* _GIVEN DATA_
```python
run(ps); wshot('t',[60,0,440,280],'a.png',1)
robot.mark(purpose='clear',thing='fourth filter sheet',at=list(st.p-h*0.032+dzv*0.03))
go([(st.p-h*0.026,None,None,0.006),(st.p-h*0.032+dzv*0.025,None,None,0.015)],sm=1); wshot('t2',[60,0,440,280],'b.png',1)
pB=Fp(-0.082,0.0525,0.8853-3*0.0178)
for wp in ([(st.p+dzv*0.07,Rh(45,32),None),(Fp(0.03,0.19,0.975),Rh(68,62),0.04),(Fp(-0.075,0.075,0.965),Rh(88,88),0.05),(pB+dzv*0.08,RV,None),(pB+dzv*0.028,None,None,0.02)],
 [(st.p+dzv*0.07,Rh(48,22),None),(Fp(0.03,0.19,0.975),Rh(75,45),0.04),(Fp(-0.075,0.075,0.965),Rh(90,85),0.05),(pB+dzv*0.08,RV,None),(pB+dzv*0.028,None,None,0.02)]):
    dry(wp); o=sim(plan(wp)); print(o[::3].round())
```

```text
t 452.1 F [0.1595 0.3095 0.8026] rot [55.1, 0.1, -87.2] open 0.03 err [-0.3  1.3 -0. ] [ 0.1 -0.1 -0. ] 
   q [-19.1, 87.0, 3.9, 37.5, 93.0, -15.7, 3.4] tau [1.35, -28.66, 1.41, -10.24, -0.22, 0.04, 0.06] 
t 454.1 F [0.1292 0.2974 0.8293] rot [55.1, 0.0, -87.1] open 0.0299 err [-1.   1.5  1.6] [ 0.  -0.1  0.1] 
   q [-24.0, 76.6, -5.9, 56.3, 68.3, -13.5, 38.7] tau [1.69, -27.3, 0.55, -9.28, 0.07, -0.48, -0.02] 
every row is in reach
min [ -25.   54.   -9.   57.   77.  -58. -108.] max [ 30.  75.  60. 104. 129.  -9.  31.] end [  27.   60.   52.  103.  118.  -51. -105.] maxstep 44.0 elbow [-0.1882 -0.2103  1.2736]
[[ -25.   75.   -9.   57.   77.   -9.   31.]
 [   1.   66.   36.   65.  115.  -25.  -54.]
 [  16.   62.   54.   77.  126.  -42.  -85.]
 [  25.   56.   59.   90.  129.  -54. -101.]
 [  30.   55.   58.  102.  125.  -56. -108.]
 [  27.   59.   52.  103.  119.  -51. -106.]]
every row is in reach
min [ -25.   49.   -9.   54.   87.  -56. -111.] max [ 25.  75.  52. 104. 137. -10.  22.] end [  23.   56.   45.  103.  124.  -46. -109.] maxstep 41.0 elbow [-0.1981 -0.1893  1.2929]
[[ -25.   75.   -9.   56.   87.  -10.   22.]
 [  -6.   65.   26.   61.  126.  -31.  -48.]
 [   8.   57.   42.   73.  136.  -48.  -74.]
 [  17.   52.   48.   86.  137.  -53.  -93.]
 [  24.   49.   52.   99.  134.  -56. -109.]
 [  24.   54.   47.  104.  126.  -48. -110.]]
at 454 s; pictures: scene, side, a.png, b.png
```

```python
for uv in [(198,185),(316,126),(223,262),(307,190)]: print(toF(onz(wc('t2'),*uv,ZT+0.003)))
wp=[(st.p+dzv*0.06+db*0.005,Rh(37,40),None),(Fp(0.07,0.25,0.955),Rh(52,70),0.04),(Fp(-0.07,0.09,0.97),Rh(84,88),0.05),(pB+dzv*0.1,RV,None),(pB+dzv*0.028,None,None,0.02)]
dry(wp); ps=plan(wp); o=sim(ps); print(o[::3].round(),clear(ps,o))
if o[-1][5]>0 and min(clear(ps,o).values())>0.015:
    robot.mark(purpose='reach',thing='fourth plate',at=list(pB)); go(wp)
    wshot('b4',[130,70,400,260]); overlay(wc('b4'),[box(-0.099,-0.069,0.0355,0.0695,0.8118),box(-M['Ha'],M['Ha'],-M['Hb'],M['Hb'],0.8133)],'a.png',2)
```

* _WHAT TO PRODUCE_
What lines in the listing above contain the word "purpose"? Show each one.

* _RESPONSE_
robot.mark(purpose='clear',thing='fourth filter sheet',at=list(st.p-h*0.032+dzv*0.03))
    robot.mark(purpose='reach',thing='fourth plate',at=list(pB)); go(wp)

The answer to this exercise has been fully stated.